Video by Bon Jovi
- Released: 1989
- Recorded: 1988–1989
- Genre: Glam metal; hard rock;
- Length: 45 minutes
- Label: Mercury

Bon Jovi chronology
| Slippery When Wet: The Videos (1987) | New Jersey: The Videos (1989) | Access All Areas: A Rock & Roll Odyssey (1990) |

= New Jersey: The Videos =

New Jersey: The Videos is a package featuring all the videos from Bon Jovi's New Jersey album, together with interviews and backstage footage.
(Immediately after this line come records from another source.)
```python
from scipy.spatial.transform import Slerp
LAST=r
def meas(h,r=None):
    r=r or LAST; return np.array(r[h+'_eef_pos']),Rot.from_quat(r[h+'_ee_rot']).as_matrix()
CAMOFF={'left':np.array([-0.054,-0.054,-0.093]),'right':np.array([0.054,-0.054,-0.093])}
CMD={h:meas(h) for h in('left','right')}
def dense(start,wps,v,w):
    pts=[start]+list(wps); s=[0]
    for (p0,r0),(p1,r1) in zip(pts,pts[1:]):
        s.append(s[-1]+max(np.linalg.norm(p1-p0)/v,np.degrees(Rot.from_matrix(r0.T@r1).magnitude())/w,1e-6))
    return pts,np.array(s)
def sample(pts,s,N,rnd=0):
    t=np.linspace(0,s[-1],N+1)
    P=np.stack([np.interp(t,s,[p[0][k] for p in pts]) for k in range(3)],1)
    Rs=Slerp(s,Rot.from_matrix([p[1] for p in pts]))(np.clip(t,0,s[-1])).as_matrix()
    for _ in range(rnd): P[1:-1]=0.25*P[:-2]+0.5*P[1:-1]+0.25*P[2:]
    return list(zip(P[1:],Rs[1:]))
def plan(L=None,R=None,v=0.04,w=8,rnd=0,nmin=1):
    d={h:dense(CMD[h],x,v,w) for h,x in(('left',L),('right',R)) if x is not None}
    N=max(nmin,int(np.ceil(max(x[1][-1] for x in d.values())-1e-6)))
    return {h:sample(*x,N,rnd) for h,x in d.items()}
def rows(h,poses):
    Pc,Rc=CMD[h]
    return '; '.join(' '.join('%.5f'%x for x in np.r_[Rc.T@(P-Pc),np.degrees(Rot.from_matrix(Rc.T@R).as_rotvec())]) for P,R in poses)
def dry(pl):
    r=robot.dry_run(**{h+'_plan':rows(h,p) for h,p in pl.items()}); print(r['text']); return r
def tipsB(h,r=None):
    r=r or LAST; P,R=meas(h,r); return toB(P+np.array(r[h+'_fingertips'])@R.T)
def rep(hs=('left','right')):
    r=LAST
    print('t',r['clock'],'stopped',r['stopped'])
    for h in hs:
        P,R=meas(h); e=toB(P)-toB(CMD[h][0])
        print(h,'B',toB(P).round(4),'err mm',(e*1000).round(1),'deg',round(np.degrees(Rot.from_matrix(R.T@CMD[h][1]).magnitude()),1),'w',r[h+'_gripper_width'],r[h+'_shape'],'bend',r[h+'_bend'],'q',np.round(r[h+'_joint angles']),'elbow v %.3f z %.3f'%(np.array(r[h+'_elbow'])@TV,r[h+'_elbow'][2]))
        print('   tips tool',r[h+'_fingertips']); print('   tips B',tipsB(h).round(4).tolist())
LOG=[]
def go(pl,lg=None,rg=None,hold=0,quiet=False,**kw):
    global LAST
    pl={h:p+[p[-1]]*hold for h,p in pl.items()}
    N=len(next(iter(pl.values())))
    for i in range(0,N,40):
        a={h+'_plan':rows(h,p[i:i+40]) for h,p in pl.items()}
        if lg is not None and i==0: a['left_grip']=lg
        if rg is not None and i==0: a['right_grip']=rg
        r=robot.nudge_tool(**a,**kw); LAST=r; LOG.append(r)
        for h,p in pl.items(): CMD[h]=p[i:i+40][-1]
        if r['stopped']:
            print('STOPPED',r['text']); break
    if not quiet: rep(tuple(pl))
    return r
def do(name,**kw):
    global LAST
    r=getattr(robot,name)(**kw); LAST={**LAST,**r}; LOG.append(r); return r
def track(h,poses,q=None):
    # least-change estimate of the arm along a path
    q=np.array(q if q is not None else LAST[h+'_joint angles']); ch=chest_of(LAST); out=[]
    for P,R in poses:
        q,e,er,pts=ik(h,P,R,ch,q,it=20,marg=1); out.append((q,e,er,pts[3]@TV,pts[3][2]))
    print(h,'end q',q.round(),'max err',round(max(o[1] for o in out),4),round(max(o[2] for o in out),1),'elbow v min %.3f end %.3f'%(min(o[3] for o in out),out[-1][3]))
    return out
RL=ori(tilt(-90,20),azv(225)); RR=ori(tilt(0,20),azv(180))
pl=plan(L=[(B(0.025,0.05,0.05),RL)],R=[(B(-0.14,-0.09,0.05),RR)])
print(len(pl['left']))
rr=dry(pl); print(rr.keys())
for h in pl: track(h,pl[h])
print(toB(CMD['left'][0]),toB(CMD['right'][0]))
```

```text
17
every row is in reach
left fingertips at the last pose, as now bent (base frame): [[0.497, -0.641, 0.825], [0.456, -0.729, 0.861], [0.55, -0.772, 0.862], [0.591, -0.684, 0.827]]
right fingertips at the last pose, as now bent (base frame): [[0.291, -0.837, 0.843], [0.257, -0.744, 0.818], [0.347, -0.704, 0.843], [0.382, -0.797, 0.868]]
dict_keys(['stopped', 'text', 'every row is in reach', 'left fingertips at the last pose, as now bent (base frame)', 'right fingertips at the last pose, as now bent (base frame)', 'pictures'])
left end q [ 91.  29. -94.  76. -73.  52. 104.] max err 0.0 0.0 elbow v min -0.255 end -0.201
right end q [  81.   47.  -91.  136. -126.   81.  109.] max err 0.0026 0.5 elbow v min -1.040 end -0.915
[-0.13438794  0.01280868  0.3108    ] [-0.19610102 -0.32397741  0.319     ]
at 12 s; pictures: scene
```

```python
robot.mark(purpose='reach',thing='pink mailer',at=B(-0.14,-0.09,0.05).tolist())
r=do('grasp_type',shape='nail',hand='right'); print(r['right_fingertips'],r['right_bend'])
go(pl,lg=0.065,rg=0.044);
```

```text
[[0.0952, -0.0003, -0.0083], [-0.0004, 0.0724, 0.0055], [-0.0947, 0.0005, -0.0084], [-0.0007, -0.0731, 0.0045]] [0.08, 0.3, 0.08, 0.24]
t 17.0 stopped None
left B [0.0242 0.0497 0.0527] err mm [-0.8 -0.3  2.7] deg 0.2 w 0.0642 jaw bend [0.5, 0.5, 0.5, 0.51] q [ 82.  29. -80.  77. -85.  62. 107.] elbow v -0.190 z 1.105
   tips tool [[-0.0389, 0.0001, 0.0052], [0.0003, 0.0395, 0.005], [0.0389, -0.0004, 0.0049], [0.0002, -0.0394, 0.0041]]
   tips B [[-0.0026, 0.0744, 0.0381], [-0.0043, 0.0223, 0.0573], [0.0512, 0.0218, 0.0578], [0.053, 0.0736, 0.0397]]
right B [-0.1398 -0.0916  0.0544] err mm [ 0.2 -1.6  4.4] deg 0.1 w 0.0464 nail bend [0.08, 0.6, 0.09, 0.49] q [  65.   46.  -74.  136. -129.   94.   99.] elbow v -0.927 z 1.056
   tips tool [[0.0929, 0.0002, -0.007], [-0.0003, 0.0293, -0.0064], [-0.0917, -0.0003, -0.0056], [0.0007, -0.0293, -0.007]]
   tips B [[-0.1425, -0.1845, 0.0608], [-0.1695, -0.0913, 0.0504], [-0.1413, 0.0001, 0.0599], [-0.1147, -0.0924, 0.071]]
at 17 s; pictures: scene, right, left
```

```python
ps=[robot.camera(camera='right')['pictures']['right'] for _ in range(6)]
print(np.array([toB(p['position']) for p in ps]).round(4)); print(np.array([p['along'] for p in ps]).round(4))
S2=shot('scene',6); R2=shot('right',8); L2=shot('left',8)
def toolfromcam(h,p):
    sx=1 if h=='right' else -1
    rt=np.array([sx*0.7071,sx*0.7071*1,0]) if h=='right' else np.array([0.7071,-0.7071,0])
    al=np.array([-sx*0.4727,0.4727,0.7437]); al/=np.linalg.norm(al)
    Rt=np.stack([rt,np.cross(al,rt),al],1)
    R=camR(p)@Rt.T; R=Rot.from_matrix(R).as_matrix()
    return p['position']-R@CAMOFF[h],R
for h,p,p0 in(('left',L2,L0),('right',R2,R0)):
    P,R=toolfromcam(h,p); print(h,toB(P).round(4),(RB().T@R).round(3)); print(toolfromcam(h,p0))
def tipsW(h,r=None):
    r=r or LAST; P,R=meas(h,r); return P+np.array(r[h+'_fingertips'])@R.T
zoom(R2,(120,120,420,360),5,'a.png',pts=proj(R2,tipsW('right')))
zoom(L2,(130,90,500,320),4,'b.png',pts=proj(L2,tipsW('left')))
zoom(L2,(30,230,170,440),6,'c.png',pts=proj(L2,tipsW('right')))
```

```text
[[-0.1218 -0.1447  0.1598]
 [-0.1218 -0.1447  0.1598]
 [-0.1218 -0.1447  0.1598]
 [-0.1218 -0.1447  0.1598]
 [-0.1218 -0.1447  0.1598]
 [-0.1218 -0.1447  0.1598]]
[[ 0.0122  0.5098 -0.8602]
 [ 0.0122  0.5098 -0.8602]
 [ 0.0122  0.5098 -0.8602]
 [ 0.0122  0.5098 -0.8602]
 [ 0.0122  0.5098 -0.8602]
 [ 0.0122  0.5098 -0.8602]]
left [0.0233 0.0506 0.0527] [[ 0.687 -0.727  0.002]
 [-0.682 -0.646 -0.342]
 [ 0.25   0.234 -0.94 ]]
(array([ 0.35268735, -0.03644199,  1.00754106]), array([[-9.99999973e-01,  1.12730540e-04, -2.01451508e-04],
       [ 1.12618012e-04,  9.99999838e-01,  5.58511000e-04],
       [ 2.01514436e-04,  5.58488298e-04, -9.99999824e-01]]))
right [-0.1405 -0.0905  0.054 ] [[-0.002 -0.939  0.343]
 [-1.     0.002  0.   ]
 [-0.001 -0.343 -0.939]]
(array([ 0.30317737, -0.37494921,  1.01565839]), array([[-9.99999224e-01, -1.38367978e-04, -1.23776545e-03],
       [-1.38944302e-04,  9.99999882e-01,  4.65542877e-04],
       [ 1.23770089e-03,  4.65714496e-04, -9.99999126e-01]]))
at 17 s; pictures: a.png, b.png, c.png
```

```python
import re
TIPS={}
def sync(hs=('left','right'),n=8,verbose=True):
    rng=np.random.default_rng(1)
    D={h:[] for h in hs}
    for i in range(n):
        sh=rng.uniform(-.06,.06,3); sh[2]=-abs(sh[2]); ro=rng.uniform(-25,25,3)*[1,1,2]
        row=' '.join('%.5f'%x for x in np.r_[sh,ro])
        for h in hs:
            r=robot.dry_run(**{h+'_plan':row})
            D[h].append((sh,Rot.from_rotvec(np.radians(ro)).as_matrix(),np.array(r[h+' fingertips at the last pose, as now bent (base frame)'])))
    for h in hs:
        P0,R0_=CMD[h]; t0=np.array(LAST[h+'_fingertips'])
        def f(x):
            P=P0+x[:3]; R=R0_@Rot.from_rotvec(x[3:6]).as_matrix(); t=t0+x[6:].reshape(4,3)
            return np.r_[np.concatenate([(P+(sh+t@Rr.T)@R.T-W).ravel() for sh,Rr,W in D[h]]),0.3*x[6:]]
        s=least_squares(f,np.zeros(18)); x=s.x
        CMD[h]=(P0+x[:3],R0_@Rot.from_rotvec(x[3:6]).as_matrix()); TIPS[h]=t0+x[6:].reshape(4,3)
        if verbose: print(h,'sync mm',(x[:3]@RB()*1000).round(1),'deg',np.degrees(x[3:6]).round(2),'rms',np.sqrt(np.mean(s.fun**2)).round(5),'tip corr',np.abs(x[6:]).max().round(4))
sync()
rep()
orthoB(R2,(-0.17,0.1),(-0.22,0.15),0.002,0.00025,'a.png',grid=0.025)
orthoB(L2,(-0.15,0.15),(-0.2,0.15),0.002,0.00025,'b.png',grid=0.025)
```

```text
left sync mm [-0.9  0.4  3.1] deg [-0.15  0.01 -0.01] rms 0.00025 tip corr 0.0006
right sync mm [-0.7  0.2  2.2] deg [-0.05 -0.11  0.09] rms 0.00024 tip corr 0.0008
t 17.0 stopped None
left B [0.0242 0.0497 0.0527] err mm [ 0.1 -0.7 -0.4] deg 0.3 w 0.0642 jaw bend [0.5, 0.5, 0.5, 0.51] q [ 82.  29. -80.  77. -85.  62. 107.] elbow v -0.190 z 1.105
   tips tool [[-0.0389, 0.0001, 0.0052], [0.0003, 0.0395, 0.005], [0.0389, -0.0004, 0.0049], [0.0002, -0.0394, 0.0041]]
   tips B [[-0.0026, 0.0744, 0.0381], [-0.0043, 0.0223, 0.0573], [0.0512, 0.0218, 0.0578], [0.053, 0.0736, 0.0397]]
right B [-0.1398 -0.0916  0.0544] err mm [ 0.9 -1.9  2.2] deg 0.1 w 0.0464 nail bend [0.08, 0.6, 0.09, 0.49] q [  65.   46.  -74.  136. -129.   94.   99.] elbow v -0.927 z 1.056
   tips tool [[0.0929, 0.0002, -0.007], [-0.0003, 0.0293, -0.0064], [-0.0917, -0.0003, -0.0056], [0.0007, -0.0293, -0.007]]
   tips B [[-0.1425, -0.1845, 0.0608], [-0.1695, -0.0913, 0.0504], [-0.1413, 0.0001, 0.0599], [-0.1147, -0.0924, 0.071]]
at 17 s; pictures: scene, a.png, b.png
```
The video was initially released on VHS in 1989 and on DVD in 2014 as part of the New Jersey: Super Deluxe Edition, along with Access All Areas: A Rock & Roll Odyssey.

== Track listing ==

| No. | Title | Writer(s) | Length |
|---|---|---|---|
| 1. | "Bad Medicine" (First version) | Jon Bon Jovi; Richie Sambora; Desmond Child; |  |
| 2. | "Born to Be My Baby" | J. Bon Jovi; Sambora; Child; |  |
| 3. | "I'll Be There for You" | J. Bon Jovi; Sambora; |  |
| 4. | "Lay Your Hands on Me" | J. Bon Jovi; Sambora; |  |
| 5. | "Living in Sin" | J. Bon Jovi |  |
| 6. | "Blood on Blood" (Live) | J. Bon Jovi; Sambora; Child; |  |
| 7. | "Bad Medicine" (Second version) | J. Bon Jovi; Sambora; Child; |  |

==Additional information==
- New Jersey: The Videos was also available as a double VHS feature which also contains the Access All Areas: A Rock & Roll Odyssey documentary.
- Before the start of "Born to Be My Baby" music video, drummer Tico Torres' obscenity is completely bleeped out, however on the Video CD, whilst still bleeped, the word is very much audible.

== Certifications ==

| Region | Certification | Certified units/sales |
| United States (RIAA) | Platinum | 100,000^{^} |
| Canada (Music Canada) | Gold | 5,000^{^} |
^{^} Shipments figures based on certification alone.